Colors and other properties can also be changed using this configuration. For example, we can have:

---
author: 'Jasper Van der Jeugt'
title: 'This is a test'
patat:
    wrap: true
    theme:
        emph: [vividBlue, onVividBlack, bold]
        imageTarget: [onDullWhite, vividRed]
...

# This is a presentation

This is _emph_ text.

![Hello](foo.png)

The properties that can be given a list of styles are:

blockQuote, borders, bulletList, codeBlock, code, definitionList, definitionTerm, emph, header, imageTarget, imageText, linkTarget, linkText, math, orderedList, quoted, strikeout, strong, tableHeader, tableSeparator

The accepted styles are:

bold, dullBlack, dullBlue, dullCyan, dullGreen, dullMagenta, dullRed, dullWhite, dullYellow, onDullBlack, onDullBlue, onDullCyan, onDullGreen, onDullMagenta, onDullRed, onDullWhite, onDullYellow, onVividBlack, onVividBlue, onVividCyan, onVividGreen, onVividMagenta, onVividRed, onVividWhite, onVividYellow, underline, vividBlack, vividBlue, vividCyan, vividGreen, vividMagenta, vividRed, vividWhite, vividYellow

Syntax Highlighting

As part of theming, syntax highlighting is also configurable. This can be configured like this:

---
patat:
  theme:
    syntaxHighlighting:
      decVal: [bold, onDullRed]
...

...

decVal refers to "decimal values". This is known as a "token type". For a full list of token types, see this list -- the names are derived from there in an obvious way.

Trivia

"Patat" is the Flemish word for a simple potato. Dutch people also use it to refer to French Fries but I don't really do that -- in Belgium we just call fries "Frieten".

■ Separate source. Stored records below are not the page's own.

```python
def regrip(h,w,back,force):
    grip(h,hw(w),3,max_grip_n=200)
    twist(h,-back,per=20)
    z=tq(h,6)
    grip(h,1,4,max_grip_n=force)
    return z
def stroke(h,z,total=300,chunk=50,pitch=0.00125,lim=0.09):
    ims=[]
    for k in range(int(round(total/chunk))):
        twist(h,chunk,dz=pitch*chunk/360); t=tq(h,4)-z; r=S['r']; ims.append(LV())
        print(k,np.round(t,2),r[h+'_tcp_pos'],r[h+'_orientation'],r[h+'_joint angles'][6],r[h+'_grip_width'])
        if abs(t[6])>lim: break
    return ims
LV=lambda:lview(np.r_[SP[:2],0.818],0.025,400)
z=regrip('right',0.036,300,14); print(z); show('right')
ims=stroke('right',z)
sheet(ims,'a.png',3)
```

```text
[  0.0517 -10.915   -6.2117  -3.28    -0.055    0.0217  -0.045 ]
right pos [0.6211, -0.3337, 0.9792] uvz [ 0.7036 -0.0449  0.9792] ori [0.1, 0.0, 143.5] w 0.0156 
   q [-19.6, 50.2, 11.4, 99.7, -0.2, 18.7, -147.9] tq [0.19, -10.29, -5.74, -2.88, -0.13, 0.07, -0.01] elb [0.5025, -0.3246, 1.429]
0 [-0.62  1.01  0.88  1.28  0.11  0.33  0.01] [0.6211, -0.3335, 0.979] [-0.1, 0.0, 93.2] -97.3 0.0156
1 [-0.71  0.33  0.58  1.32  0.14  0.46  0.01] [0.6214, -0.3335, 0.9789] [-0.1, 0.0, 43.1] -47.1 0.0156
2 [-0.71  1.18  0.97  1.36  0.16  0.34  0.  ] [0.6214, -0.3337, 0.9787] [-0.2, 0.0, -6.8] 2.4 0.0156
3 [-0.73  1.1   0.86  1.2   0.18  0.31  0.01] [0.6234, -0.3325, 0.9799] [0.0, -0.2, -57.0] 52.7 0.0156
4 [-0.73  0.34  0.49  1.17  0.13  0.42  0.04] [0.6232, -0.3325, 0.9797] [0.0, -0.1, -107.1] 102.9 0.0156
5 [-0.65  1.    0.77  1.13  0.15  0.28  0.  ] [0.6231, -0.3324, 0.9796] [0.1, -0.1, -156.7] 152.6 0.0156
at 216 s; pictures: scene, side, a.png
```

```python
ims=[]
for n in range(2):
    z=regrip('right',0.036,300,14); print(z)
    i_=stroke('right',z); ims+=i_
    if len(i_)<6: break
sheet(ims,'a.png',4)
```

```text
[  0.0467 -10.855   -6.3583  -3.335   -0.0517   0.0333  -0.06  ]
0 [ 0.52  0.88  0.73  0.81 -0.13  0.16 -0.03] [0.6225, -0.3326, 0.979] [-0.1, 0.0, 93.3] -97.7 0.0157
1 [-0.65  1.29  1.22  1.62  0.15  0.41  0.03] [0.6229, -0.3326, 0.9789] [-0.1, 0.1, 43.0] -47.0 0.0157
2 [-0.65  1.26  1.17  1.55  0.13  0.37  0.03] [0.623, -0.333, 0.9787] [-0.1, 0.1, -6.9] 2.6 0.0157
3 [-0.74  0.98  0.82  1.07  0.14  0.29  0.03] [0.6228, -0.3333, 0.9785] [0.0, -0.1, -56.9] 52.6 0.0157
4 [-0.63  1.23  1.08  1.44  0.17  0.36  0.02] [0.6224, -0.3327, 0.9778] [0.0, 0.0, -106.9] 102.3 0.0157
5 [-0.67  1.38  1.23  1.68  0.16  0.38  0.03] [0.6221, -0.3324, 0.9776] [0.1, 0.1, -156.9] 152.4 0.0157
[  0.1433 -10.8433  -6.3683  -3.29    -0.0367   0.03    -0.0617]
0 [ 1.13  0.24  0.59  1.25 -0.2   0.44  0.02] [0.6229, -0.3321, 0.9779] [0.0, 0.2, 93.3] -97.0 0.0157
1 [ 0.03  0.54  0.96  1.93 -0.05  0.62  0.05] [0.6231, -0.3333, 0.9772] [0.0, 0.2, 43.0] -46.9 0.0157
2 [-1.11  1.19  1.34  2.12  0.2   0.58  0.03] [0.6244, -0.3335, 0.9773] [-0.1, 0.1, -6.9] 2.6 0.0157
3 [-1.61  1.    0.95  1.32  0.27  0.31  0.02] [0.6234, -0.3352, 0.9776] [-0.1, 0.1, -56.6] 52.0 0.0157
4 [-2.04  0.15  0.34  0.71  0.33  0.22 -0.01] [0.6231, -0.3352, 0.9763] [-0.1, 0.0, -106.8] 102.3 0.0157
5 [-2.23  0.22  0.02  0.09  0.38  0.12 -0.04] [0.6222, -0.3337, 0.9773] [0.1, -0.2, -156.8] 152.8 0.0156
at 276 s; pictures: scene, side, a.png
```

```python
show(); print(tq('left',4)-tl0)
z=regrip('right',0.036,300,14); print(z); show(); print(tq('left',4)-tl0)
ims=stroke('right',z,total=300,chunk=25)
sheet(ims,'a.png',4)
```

The idea of patat is largely based upon MDP which is in turn based upon VTMC. I wanted to write a clone using Pandoc because I ran into a markdown parsing bug in MDP which I could not work around. A second reason to do a Pandoc-based tool was that I would be able to use Literate Haskell as well. Lastly, I also prefer not to install Node.js on my machine if I can avoid it.